Legendary fund manager Li Lu (who Charlie Munger backed) once said, ‘The biggest investment risk is not the volatility of prices, but whether you will suffer a permanent loss of capital.’ When we think about how risky a company is, we always like to look at its use of debt, since debt overload can lead to ruin. We note that Reliance Steel & Aluminum Co. (NYSE:RS) does have debt on its balance sheet. But the real question is whether this debt is making the company risky.
When Is Debt A Problem?
Generally speaking, debt only becomes a real problem when a company can’t easily pay it off, either by raising capital or with its own cash flow. If things get really bad, the lenders can take control of the business. However, a more usual (but still expensive) situation is where a company must dilute shareholders at a cheap share price simply to get debt under control. Of course, the upside of debt is that it often represents cheap capital, especially when it replaces dilution in a company with the ability to reinvest at high rates of return. When we think about a company’s use of debt, we first look at cash and debt together.

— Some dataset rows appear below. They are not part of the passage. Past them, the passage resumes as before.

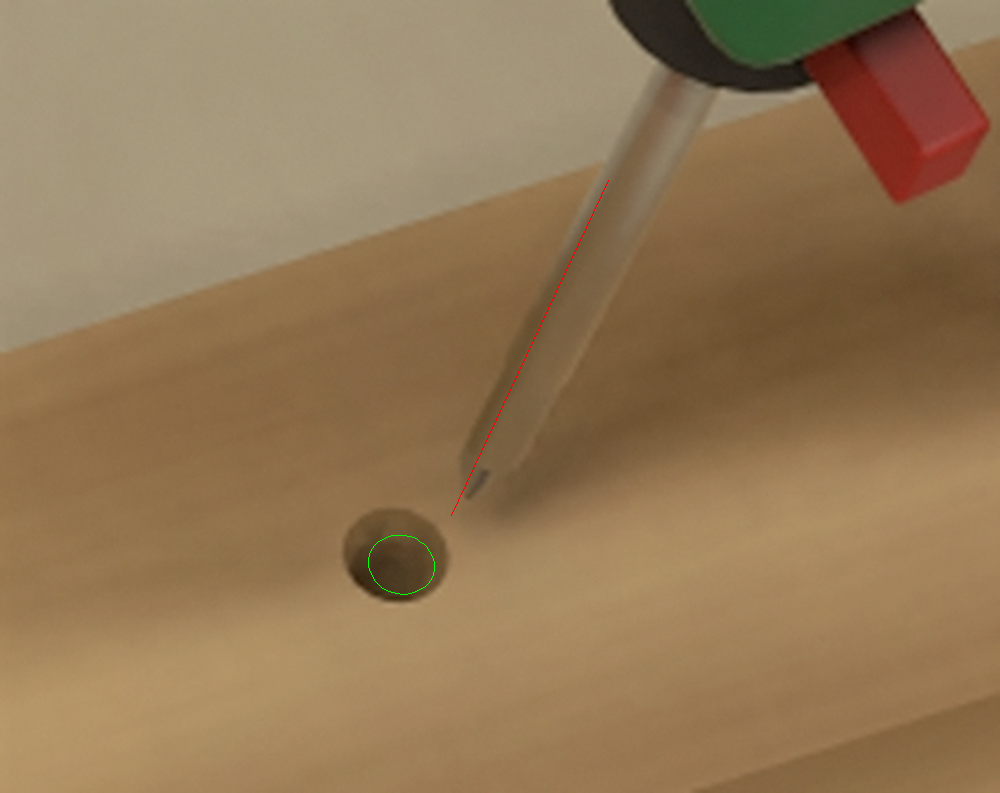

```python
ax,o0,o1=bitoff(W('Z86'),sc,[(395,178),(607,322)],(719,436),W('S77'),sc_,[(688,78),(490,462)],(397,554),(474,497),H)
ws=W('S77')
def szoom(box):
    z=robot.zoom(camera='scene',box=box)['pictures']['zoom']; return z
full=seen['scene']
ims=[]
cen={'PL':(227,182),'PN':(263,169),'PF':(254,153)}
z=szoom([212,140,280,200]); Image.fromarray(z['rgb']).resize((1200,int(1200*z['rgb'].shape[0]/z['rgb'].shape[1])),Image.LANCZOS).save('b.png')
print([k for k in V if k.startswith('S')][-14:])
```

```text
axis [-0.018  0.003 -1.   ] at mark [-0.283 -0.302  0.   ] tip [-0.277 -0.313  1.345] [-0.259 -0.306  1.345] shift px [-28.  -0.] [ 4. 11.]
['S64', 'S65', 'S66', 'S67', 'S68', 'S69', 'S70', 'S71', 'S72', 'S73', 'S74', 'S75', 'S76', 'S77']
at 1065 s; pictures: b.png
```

What Is Reliance Steel & Aluminum’s Net Debt?
The chart below, which you can click on for greater detail, shows that Reliance Steel & Aluminum had US$1.65b in debt in March 2022; about the same as the year before. However, it does have US$548.0m in cash offsetting this, leading to net debt of about US$1.10b.
A Look At Reliance Steel & Aluminum’s Liabilities
The latest balance sheet data shows that Reliance Steel & Aluminum had liabilities of US$1.20b due within a year, and liabilities of US$2.38b falling due after that. Offsetting this, it had US$548.0m in cash and US$2.08b in receivables that were due within 12 months. So its liabilities outweigh the sum of its cash and (near-term) receivables by US$948.8m.
Given Reliance Steel & Aluminum has a humongous market capitalization of US$10.7b, it’s hard to believe these liabilities pose much threat. However, we do think it is worth keeping an eye on its balance sheet strength, as it may change over time.
In order to size up a company’s debt relative to its earnings, we calculate its net debt divided by its earnings before interest, tax, depreciation, and amortization (EBITDA) and its earnings before interest and tax (EBIT) divided by its interest expense (its interest cover). The advantage of this approach is that we take into account both the absolute quantum of debt (with net debt to EBITDA) and the actual interest expenses associated with that debt (with its interest cover ratio).
Reliance Steel & Aluminum’s net debt is only 0.43 times its EBITDA. And its EBIT covers its interest expense a whopping 36.9 times over. So you could argue it is no more threatened by its debt than an elephant is by a mouse. Better yet, Reliance Steel & Aluminum grew its EBIT by 176% last year, which is an impressive improvement. If maintained that growth will make the debt even more manageable in the years ahead. When analysing debt levels, the balance sheet is the obvious place to start. But it is future earnings, more than anything, that will determine Reliance Steel & Aluminum’s ability to maintain a healthy balance sheet going forward.
Finally, a business needs free cash flow to pay off debt; accounting profits just don’t cut it. So it’s worth checking how much of that EBIT is backed by free cash flow. Over the most recent three years, Reliance Steel & Aluminum recorded free cash flow worth 70% of its EBIT, which is around normal, given free cash flow excludes interest and tax. This cold hard cash means it can reduce its debt when it wants to.
Our View
The good news is that Reliance Steel & Aluminum’s demonstrated ability to cover its interest expense with its EBIT delights us like a fluffy puppy does a toddler. And that’s just the beginning of the good news since its EBIT growth rate is also very heartening. Overall, we don’t think Reliance Steel & Aluminum is taking any bad risks, as its debt load seems modest. So we’re not worried about the use of a little leverage on the balance sheet. The balance sheet is clearly the area to focus on when you are analysing debt. But ultimately, every company can contain risks that exist outside of the balance sheet.